As of June 30, 2021, the company had pre-tax profit of $ 11.565 million, compared to $ 2.471 million in 2020.
CTI also did not return our request for comment.
Trailer giants MaxiTRANS, now marketed as MaxiPARTS on the ASX, received a total of $ 9.5 million in JobKeeper payments: $ 4.9 million in fiscal year 20 and 4, An additional $ 6 million in the last fiscal year.
Its underlying after-tax net profit was $ 0.5 million in FY20 before rebounding to an impressive $ 10.487 million in FY21. The company did not respond directly to our questions about the reimbursement of payments from JobKeeper, but at least responded with an explanatory statement, citing the impacts of the drought and the decline in business confidence during the year. 20.
“This was further extended at the start of the Covid-19 pandemic, with MaxiPARTS being subject to a disruption in the global supply chain and the majority of transport companies, which use the company for its equipment and services, highlighting waiting for short-term investment plans. The statement reads.
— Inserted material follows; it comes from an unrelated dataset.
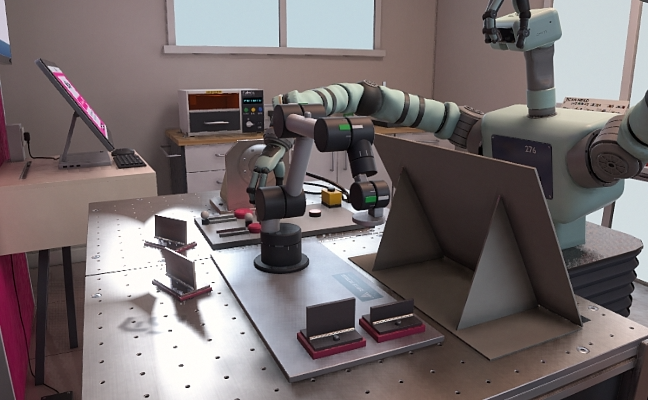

“It is thanks to JobKeeper that Australian companies like MaxiPARTS have been able to continue operating despite the direct impact of Covid-19, so that we can continue to support our customers, while keeping our local workforce employed.
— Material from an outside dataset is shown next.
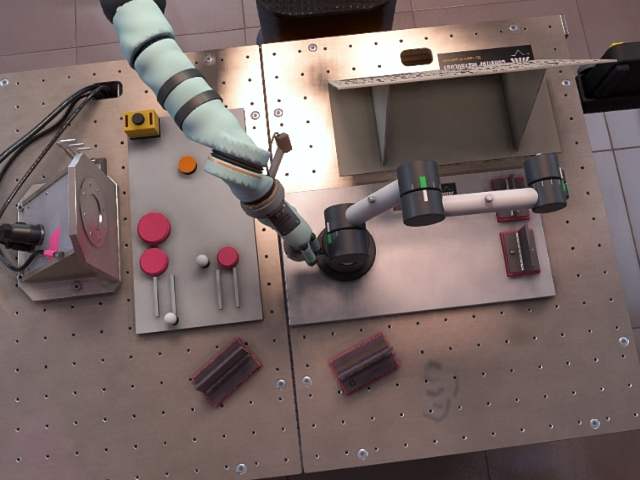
“The JobKeeper payments received by the group were only received in the area of trailer solutions, with the Spare Parts business continuing to operate without any assistance from JobKeeper.
“While MaxiPARTS posted a favorable result in FY21, JobKeeper was used as it was intended to enable the local workforce to be retained at a time when the company was implementing measures to reduce the impact of Covid-19, including forced closures and pay cuts. ”
• Under the JobKeeper program, employers received a minimum of $ 19,500 for each employee between April and September 2020, whether or not they were working. Qualifying criteria were a percentage decrease in sales in March (compared to the previous year) or an expected decrease in April-June. For companies with annual sales over $ 1 billion, the required drop was 50%, for those under $ 1 billion, the drop was 30%.